陸嚴河和李治百的出現吸引了絕大多數的目光。
不過,這些人臉上都同時冒出了疑惑之色,似乎是不明白爲什麼會在這裡見到他們倆?
更讓他們沒想到的是,這裡有的人就主動多了,積極多了。
竟然有女孩直接跑到李治百面前跟他要聯繫方式。
陸嚴河還以爲李治百這貨會臉紅害羞呢,畢竟平時他除了是個口嗨王者,實際上也沒有多豐富的經歷,結果這貨不愧是混了幾年娛樂圈的,估計這場面見多了,一點不驚訝,一點不爲所動,直接拒絕了。
不爲所動李治百。
顏良已經到宿舍了呢,他爸媽跟他一塊兒幫他整理牀鋪、收拾東西。
跟陸嚴河一樣,他也是第一個到寢室的,這會兒寢室都還沒有到第二個人呢。
“叔叔,阿姨。

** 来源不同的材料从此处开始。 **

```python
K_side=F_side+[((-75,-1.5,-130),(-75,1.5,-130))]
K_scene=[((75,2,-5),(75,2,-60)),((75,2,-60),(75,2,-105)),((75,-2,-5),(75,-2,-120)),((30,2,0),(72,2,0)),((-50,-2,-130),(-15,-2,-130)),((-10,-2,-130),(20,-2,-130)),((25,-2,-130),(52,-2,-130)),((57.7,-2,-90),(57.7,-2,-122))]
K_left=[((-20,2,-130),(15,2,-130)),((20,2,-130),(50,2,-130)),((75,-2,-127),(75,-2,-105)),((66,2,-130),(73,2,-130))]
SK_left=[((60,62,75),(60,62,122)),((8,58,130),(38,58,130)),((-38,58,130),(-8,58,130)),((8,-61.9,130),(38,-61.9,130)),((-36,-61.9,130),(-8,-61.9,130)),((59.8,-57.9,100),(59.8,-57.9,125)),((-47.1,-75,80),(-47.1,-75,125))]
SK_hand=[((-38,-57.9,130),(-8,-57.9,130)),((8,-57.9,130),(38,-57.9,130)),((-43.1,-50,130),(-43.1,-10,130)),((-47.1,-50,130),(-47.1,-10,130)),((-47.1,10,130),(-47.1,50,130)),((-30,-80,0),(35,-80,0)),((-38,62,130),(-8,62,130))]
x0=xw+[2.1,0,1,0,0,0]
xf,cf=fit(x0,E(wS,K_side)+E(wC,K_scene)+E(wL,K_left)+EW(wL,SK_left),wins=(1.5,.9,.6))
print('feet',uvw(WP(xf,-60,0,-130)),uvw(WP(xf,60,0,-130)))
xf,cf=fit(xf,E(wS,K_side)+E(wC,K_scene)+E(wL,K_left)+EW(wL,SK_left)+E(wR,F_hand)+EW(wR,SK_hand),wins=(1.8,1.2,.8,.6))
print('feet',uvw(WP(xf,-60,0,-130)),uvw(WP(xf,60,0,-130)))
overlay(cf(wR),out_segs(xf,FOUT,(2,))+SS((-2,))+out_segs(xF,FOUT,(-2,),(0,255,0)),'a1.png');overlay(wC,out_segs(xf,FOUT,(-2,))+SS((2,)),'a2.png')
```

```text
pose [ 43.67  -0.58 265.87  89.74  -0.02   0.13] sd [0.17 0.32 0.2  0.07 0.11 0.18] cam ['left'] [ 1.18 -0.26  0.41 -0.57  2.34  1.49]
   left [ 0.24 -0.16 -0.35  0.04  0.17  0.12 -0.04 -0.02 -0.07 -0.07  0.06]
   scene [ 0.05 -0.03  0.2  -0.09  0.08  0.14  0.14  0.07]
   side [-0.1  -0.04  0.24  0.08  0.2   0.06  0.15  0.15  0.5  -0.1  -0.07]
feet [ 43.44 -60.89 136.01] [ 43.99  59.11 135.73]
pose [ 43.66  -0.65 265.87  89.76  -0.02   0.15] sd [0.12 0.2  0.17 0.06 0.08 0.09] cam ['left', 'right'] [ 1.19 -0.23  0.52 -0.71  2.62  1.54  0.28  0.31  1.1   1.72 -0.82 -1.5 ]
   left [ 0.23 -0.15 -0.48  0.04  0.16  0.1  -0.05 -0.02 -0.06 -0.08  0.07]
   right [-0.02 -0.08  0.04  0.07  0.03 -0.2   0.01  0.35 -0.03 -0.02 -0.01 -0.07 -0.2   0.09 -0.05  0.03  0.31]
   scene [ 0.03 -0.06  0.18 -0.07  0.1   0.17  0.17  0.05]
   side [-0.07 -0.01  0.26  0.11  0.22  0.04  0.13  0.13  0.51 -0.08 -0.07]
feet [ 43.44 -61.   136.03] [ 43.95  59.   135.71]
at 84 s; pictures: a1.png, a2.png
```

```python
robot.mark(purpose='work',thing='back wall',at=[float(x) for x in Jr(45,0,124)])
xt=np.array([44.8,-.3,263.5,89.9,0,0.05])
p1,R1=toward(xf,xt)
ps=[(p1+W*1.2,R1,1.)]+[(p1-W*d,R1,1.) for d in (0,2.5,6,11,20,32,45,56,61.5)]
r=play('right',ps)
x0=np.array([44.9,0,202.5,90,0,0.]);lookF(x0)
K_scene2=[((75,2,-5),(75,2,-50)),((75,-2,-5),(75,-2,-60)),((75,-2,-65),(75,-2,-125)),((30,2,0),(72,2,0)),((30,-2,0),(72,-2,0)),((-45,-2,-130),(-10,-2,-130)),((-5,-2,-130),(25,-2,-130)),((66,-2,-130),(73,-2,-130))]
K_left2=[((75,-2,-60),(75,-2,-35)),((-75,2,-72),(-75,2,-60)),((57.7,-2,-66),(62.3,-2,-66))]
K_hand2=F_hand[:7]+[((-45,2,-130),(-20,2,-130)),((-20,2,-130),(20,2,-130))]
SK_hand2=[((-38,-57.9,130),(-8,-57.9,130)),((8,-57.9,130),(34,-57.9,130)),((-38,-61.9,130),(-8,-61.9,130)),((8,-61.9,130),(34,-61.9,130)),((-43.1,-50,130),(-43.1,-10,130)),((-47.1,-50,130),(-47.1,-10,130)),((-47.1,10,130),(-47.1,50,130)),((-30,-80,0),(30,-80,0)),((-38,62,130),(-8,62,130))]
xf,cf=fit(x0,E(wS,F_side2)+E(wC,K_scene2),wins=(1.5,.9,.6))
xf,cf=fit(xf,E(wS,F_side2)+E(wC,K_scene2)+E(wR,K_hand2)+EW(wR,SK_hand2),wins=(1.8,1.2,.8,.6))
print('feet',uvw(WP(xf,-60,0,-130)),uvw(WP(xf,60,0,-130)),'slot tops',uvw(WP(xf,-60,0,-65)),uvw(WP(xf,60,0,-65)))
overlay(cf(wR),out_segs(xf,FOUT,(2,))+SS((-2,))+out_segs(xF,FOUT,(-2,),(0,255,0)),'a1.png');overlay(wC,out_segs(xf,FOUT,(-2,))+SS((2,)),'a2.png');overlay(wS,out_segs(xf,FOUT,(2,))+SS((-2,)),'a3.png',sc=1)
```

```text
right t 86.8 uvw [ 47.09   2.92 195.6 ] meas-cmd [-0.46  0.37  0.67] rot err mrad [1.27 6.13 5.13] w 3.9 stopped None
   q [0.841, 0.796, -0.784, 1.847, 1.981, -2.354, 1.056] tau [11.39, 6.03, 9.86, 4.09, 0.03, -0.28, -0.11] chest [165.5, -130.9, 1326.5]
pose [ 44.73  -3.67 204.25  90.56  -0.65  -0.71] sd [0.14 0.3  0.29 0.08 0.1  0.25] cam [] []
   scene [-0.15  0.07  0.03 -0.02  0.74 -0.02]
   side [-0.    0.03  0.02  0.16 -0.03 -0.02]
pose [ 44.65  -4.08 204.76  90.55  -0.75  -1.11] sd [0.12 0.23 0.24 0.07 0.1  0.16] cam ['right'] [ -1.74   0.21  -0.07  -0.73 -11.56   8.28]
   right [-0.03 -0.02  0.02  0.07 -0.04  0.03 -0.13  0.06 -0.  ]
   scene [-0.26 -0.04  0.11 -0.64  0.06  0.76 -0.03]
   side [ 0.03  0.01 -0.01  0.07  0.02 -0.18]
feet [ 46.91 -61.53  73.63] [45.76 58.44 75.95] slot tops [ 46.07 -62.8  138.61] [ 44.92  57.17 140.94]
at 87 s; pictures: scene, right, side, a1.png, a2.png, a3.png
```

”
陸嚴河跟李治百都一樣,在長輩面前賊能裝乖。
都不是第一次見面了,李治百訂了個地方,中午拉着顏良的父母一塊兒吃飯。
吃過午飯,顏良父母就要回去了。
他們這一次過來,也是因爲顏良要上大學了,要報到。
在他們比較傳統的觀念中,這是一個非常重要的大日子,他們要陪着自己孩子一起來。
當然,也是因爲他們太久沒有見顏良了,想要過來見一見他。
顏良從十五歲就開始一個人做藝人,讀書,跟李治百和陸嚴河住一起,跟父母聚少離多,難得見一面。